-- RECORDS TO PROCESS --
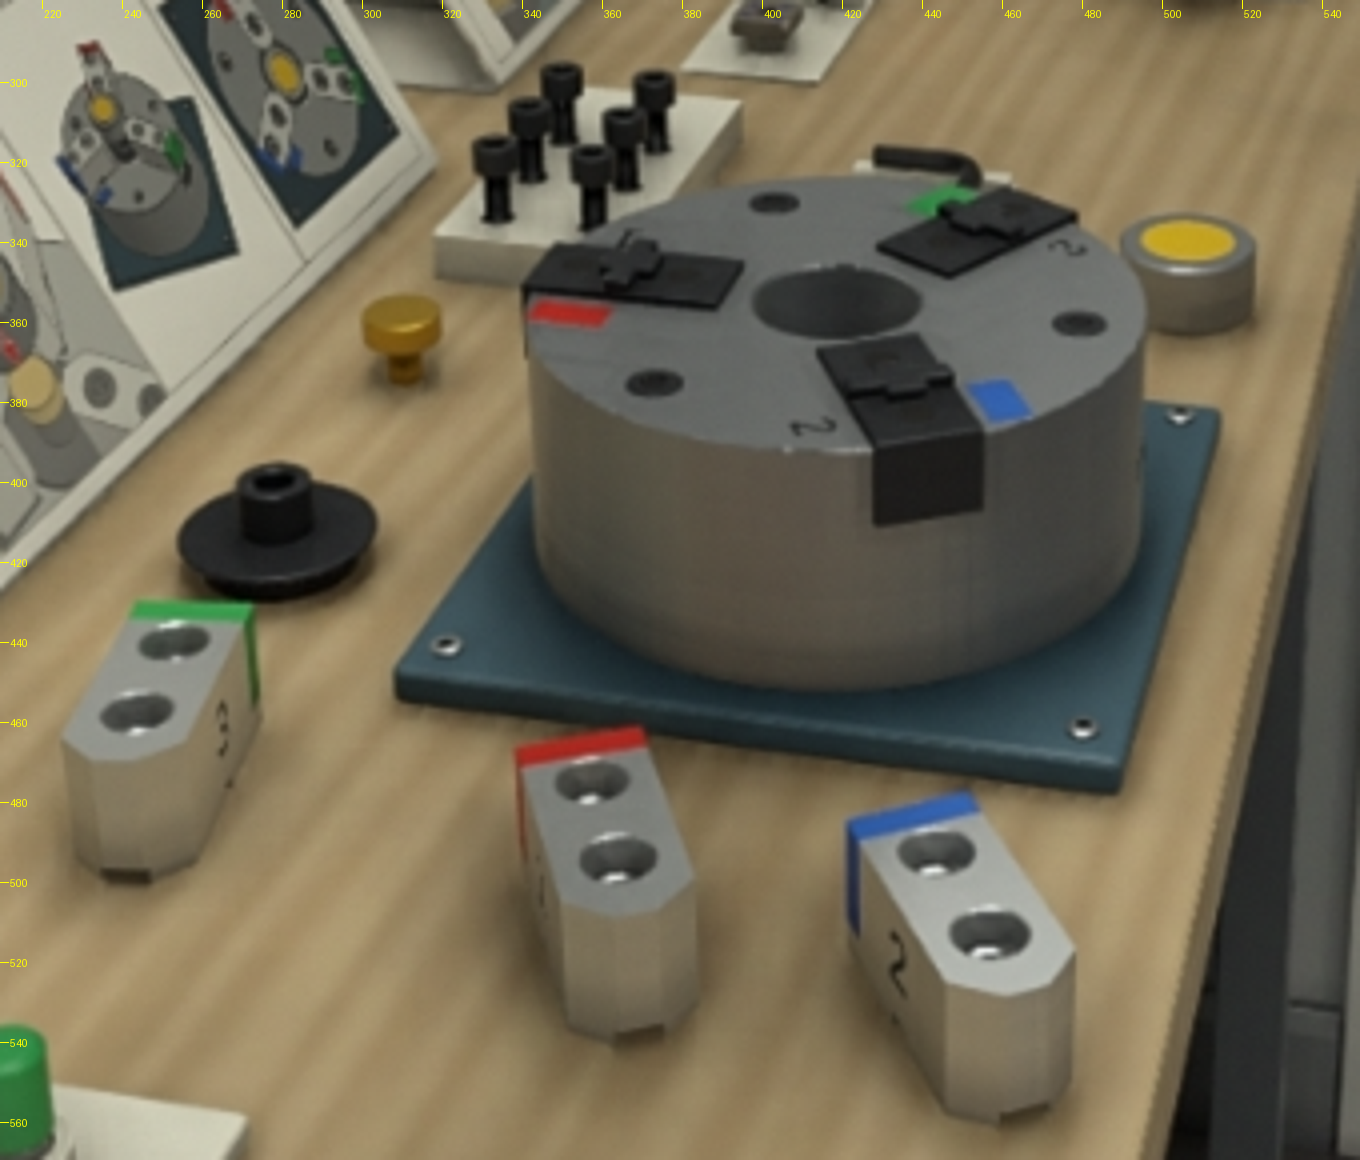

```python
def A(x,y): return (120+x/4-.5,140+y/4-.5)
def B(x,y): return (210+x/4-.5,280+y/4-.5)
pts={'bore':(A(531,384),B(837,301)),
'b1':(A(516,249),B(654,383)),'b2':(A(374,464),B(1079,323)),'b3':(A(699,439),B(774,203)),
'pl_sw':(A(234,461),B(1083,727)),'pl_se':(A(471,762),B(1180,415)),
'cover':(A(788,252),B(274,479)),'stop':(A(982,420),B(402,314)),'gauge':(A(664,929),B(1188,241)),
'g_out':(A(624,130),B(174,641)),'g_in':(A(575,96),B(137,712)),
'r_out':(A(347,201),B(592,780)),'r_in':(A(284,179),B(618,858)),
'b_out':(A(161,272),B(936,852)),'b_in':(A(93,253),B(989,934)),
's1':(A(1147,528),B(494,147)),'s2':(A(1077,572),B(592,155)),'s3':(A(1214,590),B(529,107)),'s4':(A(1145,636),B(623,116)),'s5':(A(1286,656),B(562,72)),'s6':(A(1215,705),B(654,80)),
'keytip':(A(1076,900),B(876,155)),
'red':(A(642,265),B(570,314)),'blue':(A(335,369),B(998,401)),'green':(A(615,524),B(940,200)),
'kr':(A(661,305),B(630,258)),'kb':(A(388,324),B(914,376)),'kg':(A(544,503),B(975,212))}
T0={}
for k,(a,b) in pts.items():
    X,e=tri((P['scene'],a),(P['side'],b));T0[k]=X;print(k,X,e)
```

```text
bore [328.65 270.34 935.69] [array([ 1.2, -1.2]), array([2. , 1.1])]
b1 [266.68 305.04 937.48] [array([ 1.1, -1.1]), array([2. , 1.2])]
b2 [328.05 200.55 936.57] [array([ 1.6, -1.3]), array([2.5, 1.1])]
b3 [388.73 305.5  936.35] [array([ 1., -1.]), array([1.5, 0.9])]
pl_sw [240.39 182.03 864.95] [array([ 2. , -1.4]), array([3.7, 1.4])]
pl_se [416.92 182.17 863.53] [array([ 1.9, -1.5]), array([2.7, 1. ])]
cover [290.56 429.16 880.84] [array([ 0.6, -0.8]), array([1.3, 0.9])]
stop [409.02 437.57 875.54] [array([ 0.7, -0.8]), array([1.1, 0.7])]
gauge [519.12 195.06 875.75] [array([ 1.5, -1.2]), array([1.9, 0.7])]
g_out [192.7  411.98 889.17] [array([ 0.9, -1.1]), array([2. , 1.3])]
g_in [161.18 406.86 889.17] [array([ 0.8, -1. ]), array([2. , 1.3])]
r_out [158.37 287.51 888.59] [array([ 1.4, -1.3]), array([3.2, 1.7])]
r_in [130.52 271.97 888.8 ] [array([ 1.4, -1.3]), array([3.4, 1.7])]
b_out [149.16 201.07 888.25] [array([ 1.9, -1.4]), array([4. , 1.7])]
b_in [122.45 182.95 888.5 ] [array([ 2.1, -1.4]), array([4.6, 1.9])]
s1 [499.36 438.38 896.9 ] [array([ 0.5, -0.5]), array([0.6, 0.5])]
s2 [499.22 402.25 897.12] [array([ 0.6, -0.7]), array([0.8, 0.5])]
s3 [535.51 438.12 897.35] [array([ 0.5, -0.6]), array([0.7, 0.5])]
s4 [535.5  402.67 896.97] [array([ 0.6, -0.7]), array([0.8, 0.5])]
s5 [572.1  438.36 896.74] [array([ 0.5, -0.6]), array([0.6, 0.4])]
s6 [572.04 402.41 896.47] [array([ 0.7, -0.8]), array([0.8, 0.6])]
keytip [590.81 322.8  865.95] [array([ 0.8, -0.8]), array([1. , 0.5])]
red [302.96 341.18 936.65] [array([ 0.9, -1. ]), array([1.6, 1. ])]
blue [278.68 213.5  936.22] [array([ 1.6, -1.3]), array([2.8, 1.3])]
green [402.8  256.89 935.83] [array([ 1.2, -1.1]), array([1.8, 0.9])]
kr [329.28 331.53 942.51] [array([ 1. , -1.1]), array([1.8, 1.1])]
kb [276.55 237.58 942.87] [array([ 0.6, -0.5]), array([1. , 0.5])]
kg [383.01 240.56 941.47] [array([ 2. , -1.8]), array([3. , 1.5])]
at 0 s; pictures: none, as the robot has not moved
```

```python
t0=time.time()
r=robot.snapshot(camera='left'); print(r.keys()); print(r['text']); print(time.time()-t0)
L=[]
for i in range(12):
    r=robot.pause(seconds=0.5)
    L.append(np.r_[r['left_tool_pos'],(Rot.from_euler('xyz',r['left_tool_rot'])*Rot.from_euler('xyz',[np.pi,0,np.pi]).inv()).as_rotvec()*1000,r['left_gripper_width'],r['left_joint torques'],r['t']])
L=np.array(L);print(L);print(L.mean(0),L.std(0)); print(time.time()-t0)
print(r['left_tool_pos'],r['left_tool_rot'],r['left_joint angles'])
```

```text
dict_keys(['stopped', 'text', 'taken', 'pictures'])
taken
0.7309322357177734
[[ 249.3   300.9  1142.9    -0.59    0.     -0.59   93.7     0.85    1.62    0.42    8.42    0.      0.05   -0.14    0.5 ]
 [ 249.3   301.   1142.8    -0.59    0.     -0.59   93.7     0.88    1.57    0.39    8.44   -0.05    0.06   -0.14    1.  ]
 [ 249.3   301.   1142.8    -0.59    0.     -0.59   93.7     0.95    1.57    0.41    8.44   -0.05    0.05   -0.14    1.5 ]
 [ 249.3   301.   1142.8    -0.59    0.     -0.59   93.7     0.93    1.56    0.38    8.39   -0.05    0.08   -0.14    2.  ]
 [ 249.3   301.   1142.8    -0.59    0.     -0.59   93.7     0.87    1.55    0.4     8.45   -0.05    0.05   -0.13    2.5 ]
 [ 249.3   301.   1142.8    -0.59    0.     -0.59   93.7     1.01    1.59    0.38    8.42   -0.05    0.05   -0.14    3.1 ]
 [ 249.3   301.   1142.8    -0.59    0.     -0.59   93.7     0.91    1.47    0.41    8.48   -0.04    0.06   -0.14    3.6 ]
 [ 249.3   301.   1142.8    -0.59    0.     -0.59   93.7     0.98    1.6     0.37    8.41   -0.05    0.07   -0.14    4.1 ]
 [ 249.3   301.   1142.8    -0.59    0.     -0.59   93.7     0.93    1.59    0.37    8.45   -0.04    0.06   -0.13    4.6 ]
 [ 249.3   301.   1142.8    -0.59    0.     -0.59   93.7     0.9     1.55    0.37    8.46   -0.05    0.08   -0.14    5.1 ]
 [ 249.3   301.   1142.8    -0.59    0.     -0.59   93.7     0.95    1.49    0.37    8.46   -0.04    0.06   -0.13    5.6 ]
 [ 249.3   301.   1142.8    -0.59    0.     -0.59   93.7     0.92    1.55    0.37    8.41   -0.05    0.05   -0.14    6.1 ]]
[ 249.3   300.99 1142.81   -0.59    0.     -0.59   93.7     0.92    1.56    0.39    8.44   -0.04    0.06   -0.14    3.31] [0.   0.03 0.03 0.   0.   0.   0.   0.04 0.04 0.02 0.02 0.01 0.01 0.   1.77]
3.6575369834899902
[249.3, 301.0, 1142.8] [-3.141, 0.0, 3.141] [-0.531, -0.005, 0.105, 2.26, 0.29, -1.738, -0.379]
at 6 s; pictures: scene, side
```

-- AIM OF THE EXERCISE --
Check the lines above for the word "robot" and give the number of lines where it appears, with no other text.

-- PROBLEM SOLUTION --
3